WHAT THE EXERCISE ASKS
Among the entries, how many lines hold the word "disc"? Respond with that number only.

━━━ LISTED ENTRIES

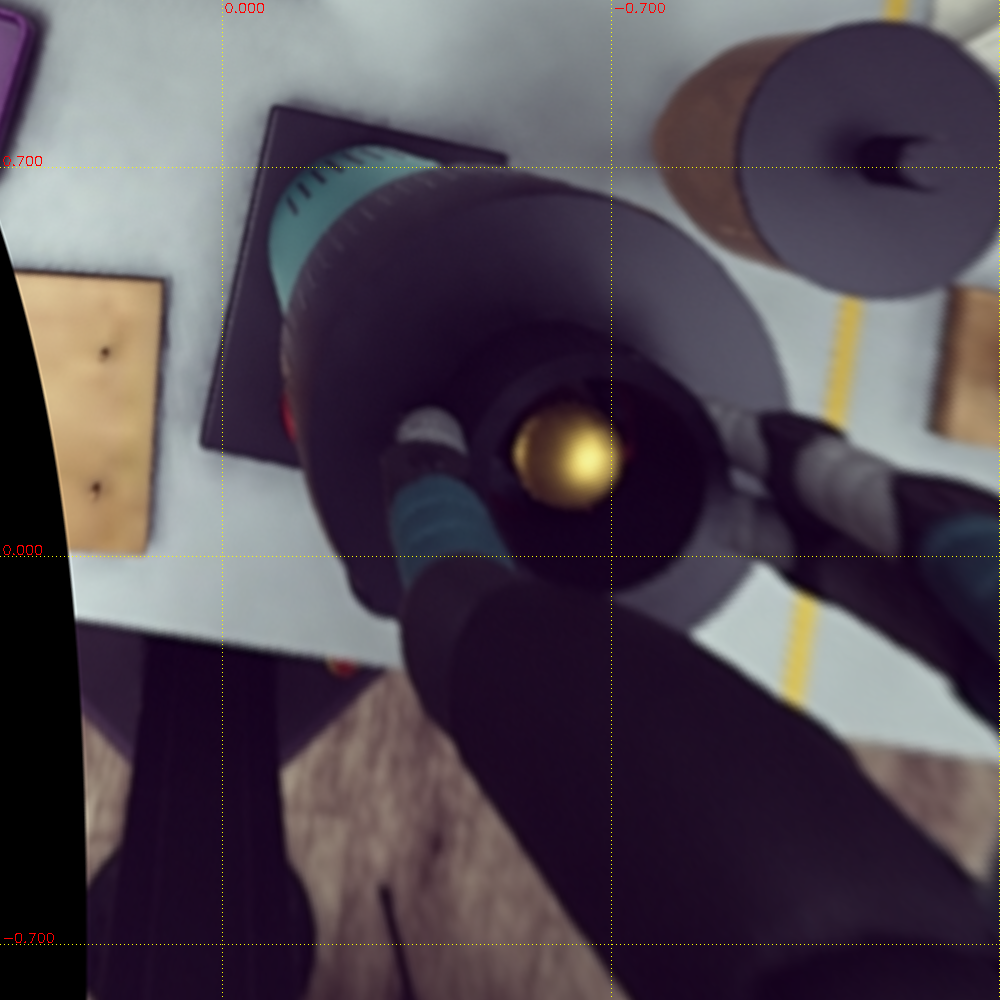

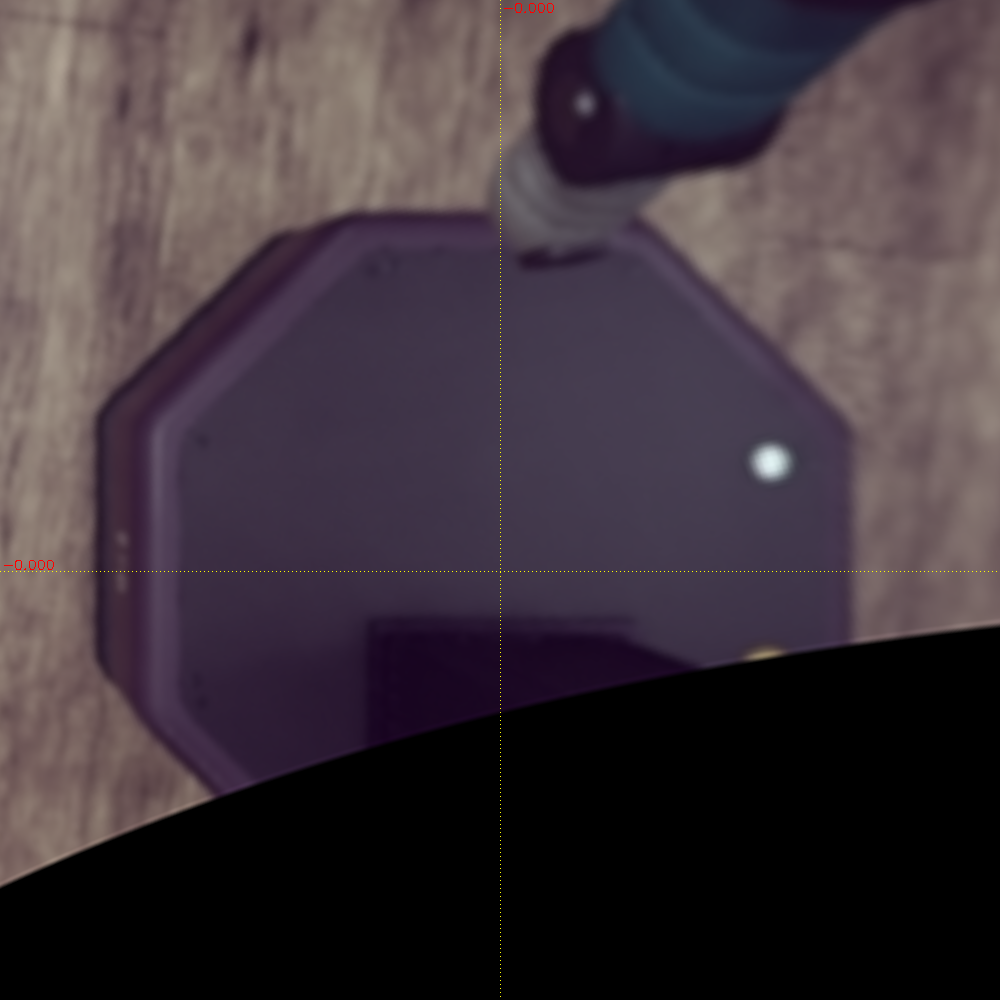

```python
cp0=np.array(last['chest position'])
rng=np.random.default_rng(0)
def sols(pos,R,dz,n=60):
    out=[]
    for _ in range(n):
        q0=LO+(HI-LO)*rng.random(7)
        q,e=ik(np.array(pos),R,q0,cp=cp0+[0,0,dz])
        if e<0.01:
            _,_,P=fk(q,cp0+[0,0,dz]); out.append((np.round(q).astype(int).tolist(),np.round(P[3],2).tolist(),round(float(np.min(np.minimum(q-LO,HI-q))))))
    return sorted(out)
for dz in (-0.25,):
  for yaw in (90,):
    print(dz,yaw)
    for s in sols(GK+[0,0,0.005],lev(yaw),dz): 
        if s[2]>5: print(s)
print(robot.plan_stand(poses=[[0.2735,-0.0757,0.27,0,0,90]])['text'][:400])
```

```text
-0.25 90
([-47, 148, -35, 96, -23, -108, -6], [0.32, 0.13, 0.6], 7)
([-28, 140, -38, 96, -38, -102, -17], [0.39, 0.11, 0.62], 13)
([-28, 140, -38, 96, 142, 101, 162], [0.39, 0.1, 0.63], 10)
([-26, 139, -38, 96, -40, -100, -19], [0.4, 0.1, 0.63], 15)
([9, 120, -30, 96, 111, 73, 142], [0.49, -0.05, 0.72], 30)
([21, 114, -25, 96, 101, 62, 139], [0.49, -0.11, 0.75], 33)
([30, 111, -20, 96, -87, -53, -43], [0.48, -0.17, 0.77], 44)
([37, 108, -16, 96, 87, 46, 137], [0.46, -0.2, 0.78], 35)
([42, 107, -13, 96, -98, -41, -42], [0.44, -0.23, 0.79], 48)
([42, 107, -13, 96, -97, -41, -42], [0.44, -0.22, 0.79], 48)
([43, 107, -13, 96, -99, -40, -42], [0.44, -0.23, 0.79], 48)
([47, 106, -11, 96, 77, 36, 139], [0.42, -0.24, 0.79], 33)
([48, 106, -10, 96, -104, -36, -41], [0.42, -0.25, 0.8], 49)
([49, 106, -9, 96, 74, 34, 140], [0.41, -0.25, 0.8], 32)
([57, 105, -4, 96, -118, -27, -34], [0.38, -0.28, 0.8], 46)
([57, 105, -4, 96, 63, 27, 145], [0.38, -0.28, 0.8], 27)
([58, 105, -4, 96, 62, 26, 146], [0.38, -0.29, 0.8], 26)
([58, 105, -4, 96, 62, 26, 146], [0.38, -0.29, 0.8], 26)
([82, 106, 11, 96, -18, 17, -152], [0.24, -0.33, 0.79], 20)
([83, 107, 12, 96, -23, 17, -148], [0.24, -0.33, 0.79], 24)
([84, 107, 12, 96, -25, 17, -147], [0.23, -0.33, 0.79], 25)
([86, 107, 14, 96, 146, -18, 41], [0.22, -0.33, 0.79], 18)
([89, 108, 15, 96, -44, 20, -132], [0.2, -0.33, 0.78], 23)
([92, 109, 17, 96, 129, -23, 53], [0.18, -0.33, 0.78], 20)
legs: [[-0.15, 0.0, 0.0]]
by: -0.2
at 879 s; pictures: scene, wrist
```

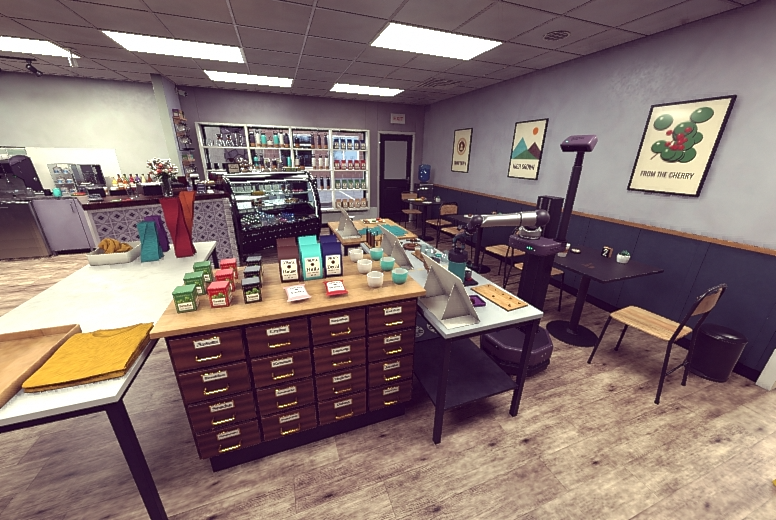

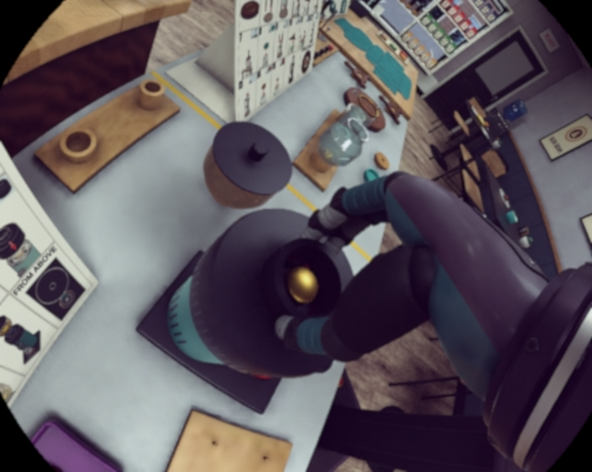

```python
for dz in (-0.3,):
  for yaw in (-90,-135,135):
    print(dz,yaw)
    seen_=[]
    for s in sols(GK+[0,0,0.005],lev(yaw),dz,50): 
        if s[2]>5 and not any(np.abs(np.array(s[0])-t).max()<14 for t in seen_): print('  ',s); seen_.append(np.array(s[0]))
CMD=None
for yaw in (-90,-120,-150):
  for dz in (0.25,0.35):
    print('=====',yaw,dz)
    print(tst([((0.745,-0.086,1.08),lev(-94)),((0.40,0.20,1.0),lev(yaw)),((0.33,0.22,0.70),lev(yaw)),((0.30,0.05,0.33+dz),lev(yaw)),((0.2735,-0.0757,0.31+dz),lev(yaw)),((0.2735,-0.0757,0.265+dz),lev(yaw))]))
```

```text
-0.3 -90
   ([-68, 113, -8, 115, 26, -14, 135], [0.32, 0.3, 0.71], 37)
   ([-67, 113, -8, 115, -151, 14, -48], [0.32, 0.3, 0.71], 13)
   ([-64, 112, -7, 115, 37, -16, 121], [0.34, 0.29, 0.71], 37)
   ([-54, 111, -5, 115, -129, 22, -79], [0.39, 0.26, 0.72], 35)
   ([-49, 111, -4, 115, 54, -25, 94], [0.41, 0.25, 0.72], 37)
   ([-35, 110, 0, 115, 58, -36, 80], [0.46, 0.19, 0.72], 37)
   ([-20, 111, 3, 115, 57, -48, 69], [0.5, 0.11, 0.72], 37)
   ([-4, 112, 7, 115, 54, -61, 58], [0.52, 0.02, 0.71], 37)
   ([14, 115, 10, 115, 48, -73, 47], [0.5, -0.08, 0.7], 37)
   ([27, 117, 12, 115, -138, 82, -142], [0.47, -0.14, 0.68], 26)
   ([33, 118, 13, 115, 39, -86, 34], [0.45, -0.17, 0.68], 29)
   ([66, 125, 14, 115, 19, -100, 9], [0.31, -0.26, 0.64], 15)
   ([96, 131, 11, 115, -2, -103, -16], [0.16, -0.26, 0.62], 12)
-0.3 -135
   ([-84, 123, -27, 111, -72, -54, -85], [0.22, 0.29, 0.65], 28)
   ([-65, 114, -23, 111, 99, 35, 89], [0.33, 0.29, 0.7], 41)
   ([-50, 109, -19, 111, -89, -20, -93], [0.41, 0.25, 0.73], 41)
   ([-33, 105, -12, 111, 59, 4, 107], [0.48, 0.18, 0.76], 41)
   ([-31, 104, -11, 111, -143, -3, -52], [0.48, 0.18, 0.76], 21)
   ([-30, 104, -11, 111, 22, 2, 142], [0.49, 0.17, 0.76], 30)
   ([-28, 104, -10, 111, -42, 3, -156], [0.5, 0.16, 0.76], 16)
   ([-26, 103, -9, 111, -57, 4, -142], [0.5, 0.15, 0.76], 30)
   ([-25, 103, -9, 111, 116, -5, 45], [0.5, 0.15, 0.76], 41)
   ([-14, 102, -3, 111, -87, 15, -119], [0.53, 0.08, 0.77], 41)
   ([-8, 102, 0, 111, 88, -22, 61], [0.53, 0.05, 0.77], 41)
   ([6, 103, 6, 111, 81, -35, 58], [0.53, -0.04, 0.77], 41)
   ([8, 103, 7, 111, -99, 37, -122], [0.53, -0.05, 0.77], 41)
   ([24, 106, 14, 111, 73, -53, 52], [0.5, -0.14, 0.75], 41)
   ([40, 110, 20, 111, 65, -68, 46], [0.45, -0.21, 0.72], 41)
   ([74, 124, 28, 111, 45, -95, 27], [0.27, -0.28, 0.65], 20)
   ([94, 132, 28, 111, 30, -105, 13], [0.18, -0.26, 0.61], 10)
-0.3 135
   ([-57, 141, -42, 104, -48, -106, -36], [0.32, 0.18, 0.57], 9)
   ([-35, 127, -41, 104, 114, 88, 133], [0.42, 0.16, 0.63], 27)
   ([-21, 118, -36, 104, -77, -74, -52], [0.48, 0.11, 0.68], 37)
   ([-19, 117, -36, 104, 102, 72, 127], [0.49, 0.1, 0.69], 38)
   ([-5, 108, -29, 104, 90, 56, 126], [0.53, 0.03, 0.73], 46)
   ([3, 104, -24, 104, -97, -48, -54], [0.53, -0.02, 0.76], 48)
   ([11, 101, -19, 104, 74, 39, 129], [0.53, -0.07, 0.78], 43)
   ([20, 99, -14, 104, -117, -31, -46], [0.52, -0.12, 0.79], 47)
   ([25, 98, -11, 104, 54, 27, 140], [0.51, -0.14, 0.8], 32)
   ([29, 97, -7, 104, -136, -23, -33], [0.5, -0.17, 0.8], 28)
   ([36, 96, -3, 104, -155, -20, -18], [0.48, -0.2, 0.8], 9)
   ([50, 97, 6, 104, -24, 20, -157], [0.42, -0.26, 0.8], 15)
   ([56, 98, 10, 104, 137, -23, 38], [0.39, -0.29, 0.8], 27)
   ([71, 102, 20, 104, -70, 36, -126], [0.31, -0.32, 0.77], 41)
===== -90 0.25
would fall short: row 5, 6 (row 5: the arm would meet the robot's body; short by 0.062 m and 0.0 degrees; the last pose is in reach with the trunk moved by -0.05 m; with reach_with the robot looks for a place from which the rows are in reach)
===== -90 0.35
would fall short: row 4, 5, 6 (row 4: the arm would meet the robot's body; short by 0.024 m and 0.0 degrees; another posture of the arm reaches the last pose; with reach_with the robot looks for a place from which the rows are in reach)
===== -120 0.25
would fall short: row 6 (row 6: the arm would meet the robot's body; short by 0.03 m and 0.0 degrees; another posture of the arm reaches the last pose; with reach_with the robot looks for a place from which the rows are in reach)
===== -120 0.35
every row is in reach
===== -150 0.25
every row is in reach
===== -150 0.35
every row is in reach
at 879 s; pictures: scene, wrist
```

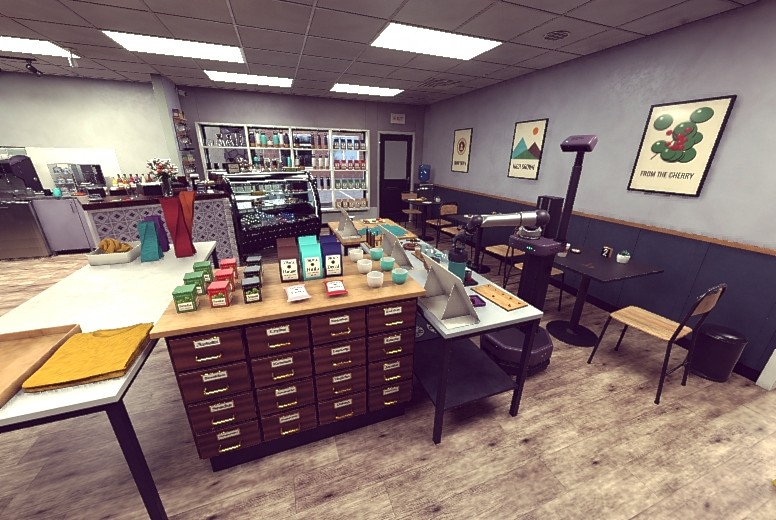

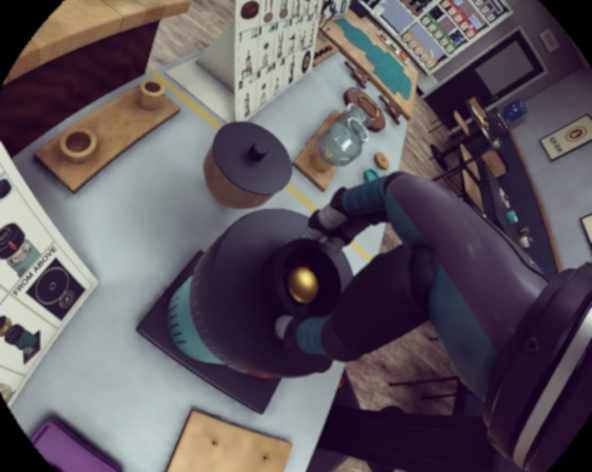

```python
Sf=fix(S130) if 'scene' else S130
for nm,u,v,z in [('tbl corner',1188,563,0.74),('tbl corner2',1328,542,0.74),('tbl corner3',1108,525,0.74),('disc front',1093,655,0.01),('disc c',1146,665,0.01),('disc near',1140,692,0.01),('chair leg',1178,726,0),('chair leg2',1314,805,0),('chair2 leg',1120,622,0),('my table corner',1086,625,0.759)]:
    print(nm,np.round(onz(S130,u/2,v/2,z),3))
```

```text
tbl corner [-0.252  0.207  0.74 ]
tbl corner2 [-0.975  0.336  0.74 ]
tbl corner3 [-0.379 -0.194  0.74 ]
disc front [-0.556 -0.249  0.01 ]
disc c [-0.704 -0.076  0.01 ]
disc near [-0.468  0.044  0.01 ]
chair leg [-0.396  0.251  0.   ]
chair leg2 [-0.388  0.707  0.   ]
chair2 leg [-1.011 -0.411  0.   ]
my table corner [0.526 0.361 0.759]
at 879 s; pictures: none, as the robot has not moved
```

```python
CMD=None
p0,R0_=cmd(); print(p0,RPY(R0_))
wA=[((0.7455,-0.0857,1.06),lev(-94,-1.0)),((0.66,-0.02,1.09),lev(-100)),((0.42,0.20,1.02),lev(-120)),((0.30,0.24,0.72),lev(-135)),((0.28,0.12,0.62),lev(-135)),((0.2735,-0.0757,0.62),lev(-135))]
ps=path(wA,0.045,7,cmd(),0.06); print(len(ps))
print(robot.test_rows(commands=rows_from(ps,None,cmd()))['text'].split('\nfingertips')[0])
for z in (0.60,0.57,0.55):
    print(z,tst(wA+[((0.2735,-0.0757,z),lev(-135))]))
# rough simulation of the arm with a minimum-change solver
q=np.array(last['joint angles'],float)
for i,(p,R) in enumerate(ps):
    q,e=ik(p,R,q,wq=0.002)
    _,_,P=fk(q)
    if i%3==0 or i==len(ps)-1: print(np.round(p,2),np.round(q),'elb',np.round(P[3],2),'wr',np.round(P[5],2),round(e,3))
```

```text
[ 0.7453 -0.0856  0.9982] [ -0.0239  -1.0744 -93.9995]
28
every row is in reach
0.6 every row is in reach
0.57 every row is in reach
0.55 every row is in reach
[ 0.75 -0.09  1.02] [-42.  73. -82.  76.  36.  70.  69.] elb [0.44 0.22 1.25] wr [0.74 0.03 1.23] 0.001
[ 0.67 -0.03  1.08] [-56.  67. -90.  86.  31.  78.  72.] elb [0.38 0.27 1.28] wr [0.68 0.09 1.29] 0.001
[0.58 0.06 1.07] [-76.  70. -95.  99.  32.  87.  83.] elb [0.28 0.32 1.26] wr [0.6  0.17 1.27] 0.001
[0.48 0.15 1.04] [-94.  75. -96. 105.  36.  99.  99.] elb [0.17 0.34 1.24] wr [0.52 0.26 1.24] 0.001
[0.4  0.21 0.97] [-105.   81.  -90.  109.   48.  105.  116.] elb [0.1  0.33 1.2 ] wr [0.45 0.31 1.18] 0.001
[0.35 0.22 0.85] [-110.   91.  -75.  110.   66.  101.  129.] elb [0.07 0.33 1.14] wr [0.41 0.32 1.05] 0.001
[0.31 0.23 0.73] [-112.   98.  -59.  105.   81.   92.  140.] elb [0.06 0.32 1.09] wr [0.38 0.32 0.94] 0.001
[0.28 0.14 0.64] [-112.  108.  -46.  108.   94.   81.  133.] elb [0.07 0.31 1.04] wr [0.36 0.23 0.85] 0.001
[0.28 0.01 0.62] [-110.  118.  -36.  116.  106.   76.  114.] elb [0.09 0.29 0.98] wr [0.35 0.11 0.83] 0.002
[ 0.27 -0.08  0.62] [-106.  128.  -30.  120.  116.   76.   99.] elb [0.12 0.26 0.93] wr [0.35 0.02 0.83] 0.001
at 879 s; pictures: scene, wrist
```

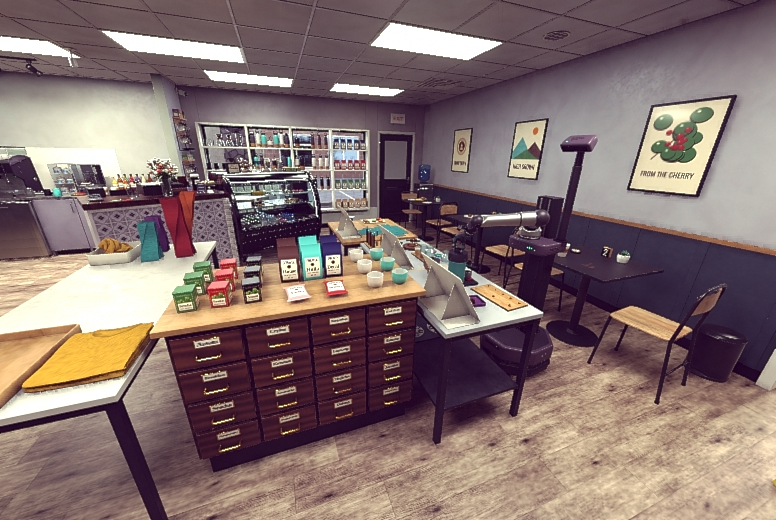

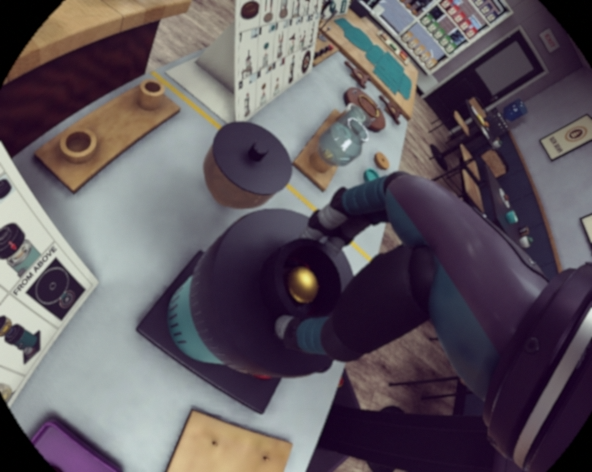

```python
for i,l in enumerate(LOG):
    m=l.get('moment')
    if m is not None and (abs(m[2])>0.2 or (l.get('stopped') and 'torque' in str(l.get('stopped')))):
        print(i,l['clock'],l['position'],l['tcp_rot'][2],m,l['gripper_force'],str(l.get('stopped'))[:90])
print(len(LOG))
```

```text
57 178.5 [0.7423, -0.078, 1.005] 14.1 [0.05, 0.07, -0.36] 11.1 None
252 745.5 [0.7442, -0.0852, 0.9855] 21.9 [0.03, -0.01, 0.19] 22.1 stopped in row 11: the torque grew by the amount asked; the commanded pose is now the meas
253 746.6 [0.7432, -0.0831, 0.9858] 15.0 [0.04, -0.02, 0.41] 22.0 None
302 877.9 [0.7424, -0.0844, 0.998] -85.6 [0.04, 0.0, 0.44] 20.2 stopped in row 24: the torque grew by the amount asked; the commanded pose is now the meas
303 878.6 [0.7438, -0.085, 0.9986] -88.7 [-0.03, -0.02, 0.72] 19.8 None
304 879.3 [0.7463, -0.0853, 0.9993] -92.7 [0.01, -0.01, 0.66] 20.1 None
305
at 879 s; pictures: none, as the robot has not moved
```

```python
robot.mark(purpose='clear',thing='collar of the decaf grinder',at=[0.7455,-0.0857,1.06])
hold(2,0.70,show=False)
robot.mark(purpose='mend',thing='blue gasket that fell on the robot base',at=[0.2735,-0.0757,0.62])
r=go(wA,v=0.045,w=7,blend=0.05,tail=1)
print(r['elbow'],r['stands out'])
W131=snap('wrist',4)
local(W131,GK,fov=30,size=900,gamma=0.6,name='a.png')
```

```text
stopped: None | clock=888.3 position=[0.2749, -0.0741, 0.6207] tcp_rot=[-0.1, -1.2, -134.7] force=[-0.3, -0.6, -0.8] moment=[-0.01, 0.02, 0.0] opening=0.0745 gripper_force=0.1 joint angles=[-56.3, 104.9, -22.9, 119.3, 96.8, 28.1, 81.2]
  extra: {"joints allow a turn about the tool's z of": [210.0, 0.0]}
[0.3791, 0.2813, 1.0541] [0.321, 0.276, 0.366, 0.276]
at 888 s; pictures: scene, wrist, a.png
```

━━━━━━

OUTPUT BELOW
4